Com direção e roteiro de Kenneth Branagh, o drama foi indicado ao Oscar nas categorias: Melhor Filme, Melhor Direção, Melhor Atriz Coadjuvante (Judi Dench, como a avó de Buddy), Melhor Ator Coadjuvante (Ciáran Hinds, como o avô do garoto), Melhor Roteiro Original, Melhor Som e Canção Original (com “Down To Joy”). 

Belfast ou Belfástia, a capital norte irlandesa, é uma cidade marcada pelos conflitos entre Nacionalistas (de maioria católica) e Unionistas (maioria protestante), em uma disputa que começa por volta do século XII e se estende até os dias de hoje. É importante ressaltar que esses conflitos não são apenas de natureza religiosa, envolvem também questões étnicas, políticas e sociais. Esse contexto já serviu de inspiração para diversas obras artísticas, como as músicas Sunday Bloody Sunday do U2 e Zombie de The Cranberries, o que nos ajuda a entender como isso afeta o dia a dia dos irlandeses.

Belfast não se refere especificamente a nenhum acontecimento, mas busca trazer um olhar interno dessa disputa, o filme acontece na cidade, no final dos anos 1960, em meio aos conflitos quando um bairro de maioria católica é violentamente atacado por um grupo protestante, levando a formação de uma barricada e interferência militar. Uma família protestante se vê no meio da violência enquanto o caçula, Buddy, descobre novas sensações e sentimentos. É uma obra bastante poética apesar do momento histórico que representa, quase toda em preto e branco, porém as cenas do filme que a família assiste no cinema e da peça de teatro são em cores. Um recurso interessante, porém que pode gerar um desconforto momentâneo pela quebra de padrão.

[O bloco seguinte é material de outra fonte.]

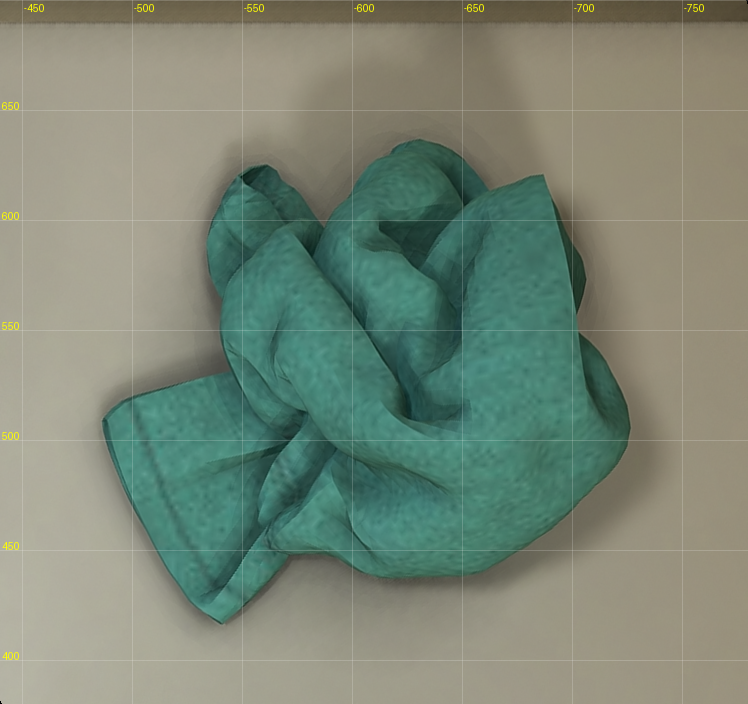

A crítica ao conflito é um pouco superficial, talvez até pelo ponto de vista apresentado ser o de Buddy, que é uma criança comum, com seus conflitos próprios, como a escola, a igreja, paixões infantis, as relações com os avós. Existe todo um drama da família que se vê dividida entre o apego ao lugar onde viveram por toda a vida e a possibilidade de se mudar para um outro país onde ficariam em segurança, sendo que o pai já tem que viver em outro país para poder trabalhar e sustentar a família, que passa por dificuldades financeiras. É inevitável comparar com Jojo Rabbit (2020) que tem proposta semelhante, mas trata com profundidade, mesmo que sob uma visão pueril, o drama das vítimas da segunda guerra. 

As indicações ao Oscar de melhor atriz e ator coadjuvantes não são descabidas, uma vez que o casal de avós do garoto é o alívio que permite o filme ter leveza, mesmo se tratando de assuntos tão pesados.

A fotografia é muito interessante, remete aos filmes feitos nas décadas de 60 e 70, ainda que se utilize de recursos tecnológicos como takes aéreos feitos por drones, assim como a cenografia e o figurino são muito adequados ao momento e local do filme. A trilha sonora é muito ambientativa e imersiva. Apesar da indicação na categoria melhor roteiro original, achei um pouco previsível, sem muitas reviravoltas surpreendentes, mas ainda um bom roteiro, com cronologia linear e uma sequência lógica de eventos.

Belfast, apesar dos problemas, é sem dúvida um filme marcante para esse ano e provavelmente vai cair no gosto da academia recebendo vários prêmios. É mais um – entre tantos – filmes densos com toques de leveza que vai te deixar emocionado.